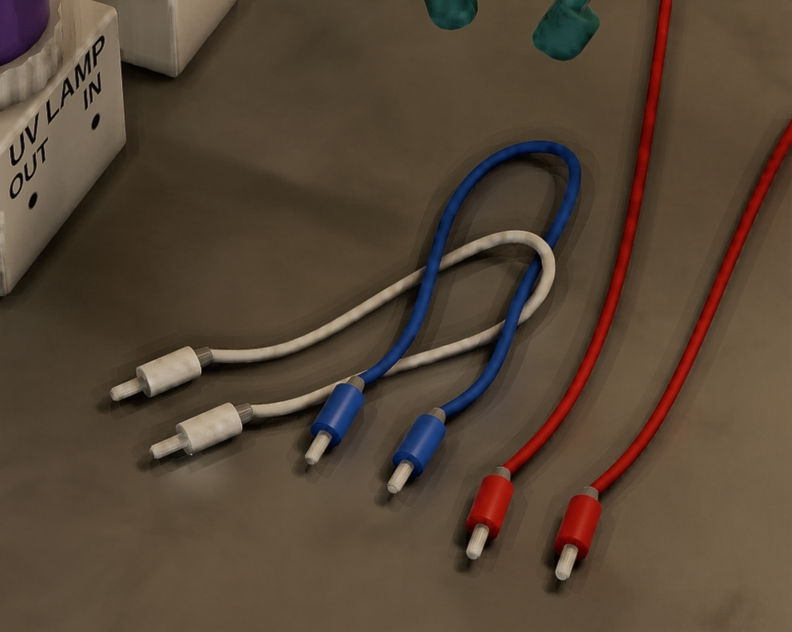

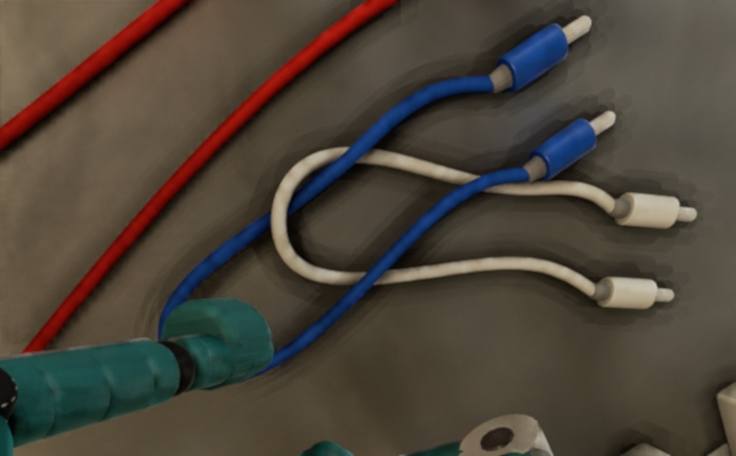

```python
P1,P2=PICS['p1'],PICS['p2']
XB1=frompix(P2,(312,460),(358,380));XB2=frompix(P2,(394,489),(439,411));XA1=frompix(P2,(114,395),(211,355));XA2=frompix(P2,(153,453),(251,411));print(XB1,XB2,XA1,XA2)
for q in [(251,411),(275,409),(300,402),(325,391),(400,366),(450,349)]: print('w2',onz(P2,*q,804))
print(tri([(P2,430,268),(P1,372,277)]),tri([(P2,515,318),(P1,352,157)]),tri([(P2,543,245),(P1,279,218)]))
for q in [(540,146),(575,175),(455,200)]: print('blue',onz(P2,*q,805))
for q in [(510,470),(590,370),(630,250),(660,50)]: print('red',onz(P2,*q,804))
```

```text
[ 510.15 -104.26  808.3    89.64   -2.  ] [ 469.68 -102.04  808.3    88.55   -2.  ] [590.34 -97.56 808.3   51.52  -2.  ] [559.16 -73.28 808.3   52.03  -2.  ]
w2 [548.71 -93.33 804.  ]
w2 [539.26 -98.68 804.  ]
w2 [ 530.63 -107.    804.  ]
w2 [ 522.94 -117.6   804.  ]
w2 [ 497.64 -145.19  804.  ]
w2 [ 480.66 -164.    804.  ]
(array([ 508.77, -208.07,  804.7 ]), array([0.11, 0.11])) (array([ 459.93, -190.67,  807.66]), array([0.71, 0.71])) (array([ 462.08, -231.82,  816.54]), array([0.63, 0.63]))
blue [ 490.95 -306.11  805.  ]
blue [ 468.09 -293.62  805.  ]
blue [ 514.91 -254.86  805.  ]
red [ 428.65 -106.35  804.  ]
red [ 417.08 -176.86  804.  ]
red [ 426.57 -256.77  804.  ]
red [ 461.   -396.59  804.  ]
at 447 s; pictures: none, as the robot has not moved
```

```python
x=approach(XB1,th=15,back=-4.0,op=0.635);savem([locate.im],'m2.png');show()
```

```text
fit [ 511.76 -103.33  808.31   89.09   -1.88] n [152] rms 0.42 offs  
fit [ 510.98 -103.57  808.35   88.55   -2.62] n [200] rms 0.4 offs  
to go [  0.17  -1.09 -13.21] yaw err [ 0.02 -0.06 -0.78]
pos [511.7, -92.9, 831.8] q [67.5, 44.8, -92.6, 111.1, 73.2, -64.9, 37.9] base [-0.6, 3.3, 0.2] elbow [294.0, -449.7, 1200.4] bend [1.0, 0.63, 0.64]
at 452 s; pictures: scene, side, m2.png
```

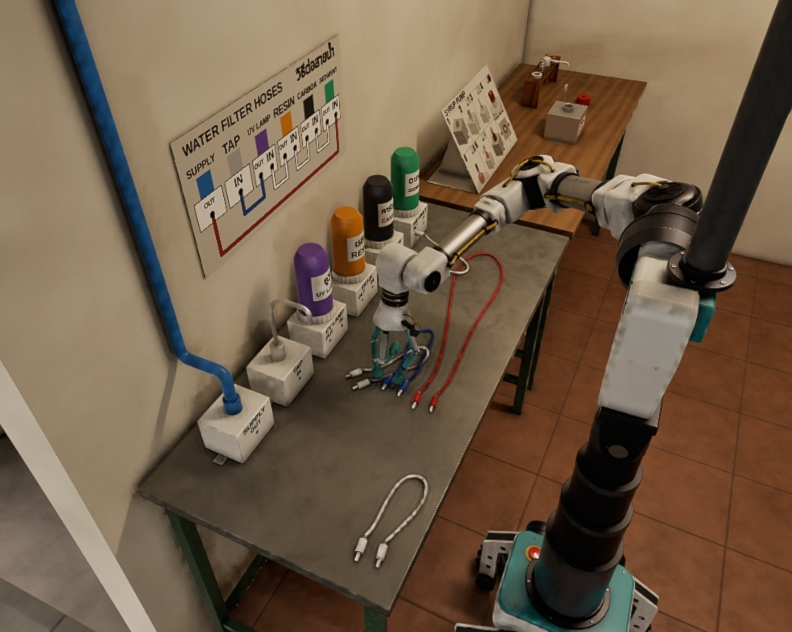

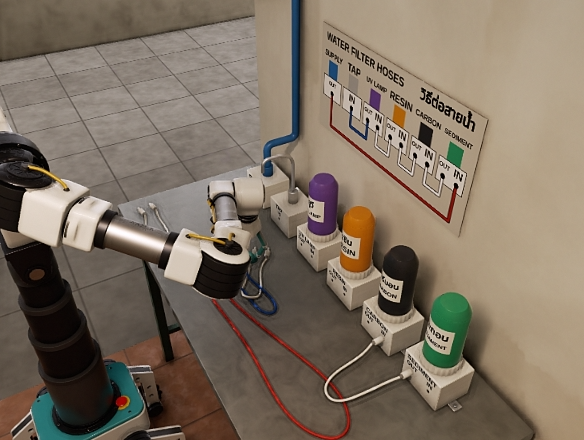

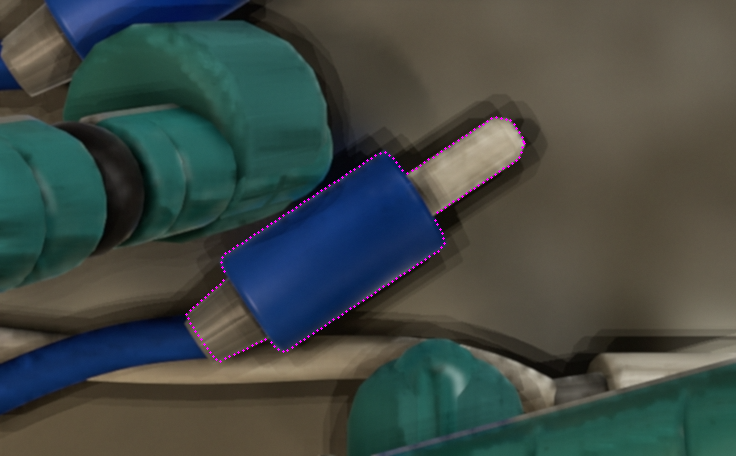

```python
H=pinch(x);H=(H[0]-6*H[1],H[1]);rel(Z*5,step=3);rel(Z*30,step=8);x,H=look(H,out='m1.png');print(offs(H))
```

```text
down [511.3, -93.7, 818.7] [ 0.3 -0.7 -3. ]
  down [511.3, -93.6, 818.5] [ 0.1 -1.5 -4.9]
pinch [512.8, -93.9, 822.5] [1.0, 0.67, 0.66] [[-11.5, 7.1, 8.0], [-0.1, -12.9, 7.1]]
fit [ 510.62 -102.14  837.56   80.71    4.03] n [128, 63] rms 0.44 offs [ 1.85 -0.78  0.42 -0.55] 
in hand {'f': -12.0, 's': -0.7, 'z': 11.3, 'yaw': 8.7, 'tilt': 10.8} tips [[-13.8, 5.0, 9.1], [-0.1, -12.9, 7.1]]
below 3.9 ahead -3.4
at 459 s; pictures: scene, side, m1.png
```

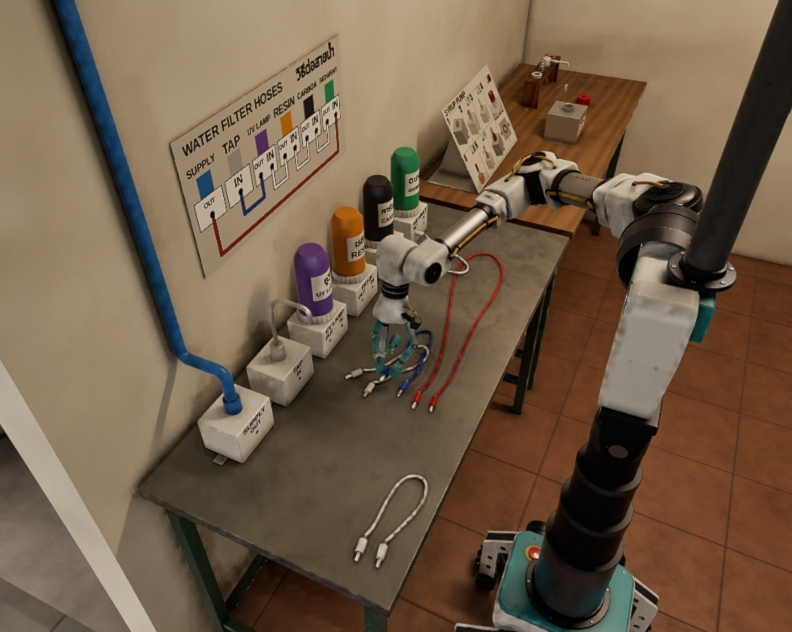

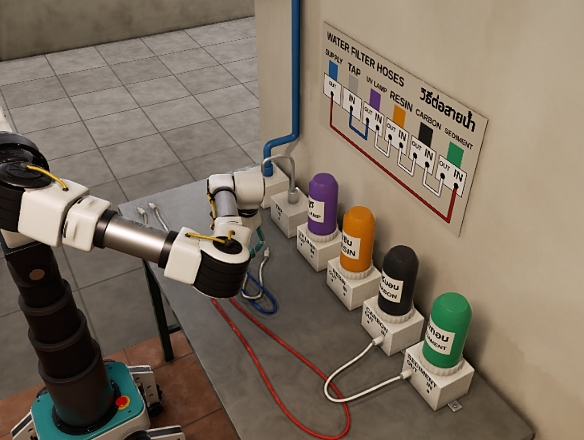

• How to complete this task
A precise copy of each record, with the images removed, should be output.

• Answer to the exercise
```python
P1,P2=PICS['p1'],PICS['p2']
XB1=frompix(P2,(312,460),(358,380));XB2=frompix(P2,(394,489),(439,411));XA1=frompix(P2,(114,395),(211,355));XA2=frompix(P2,(153,453),(251,411));print(XB1,XB2,XA1,XA2)
for q in [(251,411),(275,409),(300,402),(325,391),(400,366),(450,349)]: print('w2',onz(P2,*q,804))
print(tri([(P2,430,268),(P1,372,277)]),tri([(P2,515,318),(P1,352,157)]),tri([(P2,543,245),(P1,279,218)]))
for q in [(540,146),(575,175),(455,200)]: print('blue',onz(P2,*q,805))
for q in [(510,470),(590,370),(630,250),(660,50)]: print('red',onz(P2,*q,804))
```

```text
[ 510.15 -104.26  808.3    89.64   -2.  ] [ 469.68 -102.04  808.3    88.55   -2.  ] [590.34 -97.56 808.3   51.52  -2.  ] [559.16 -73.28 808.3   52.03  -2.  ]
w2 [548.71 -93.33 804.  ]
w2 [539.26 -98.68 804.  ]
w2 [ 530.63 -107.    804.  ]
w2 [ 522.94 -117.6   804.  ]
w2 [ 497.64 -145.19  804.  ]
w2 [ 480.66 -164.    804.  ]
(array([ 508.77, -208.07,  804.7 ]), array([0.11, 0.11])) (array([ 459.93, -190.67,  807.66]), array([0.71, 0.71])) (array([ 462.08, -231.82,  816.54]), array([0.63, 0.63]))
blue [ 490.95 -306.11  805.  ]
blue [ 468.09 -293.62  805.  ]
blue [ 514.91 -254.86  805.  ]
red [ 428.65 -106.35  804.  ]
red [ 417.08 -176.86  804.  ]
red [ 426.57 -256.77  804.  ]
red [ 461.   -396.59  804.  ]
at 447 s; pictures: none, as the robot has not moved
```

```python
x=approach(XB1,th=15,back=-4.0,op=0.635);savem([locate.im],'m2.png');show()
```

```text
fit [ 511.76 -103.33  808.31   89.09   -1.88] n [152] rms 0.42 offs  
fit [ 510.98 -103.57  808.35   88.55   -2.62] n [200] rms 0.4 offs  
to go [  0.17  -1.09 -13.21] yaw err [ 0.02 -0.06 -0.78]
pos [511.7, -92.9, 831.8] q [67.5, 44.8, -92.6, 111.1, 73.2, -64.9, 37.9] base [-0.6, 3.3, 0.2] elbow [294.0, -449.7, 1200.4] bend [1.0, 0.63, 0.64]
at 452 s; pictures: scene, side, m2.png
```




```python
H=pinch(x);H=(H[0]-6*H[1],H[1]);rel(Z*5,step=3);rel(Z*30,step=8);x,H=look(H,out='m1.png');print(offs(H))
```

```text
down [511.3, -93.7, 818.7] [ 0.3 -0.7 -3. ]
  down [511.3, -93.6, 818.5] [ 0.1 -1.5 -4.9]
pinch [512.8, -93.9, 822.5] [1.0, 0.67, 0.66] [[-11.5, 7.1, 8.0], [-0.1, -12.9, 7.1]]
fit [ 510.62 -102.14  837.56   80.71    4.03] n [128, 63] rms 0.44 offs [ 1.85 -0.78  0.42 -0.55] 
in hand {'f': -12.0, 's': -0.7, 'z': 11.3, 'yaw': 8.7, 'tilt': 10.8} tips [[-13.8, 5.0, 9.1], [-0.1, -12.9, 7.1]]
below 3.9 ahead -3.4
at 459 s; pictures: scene, side, m1.png
```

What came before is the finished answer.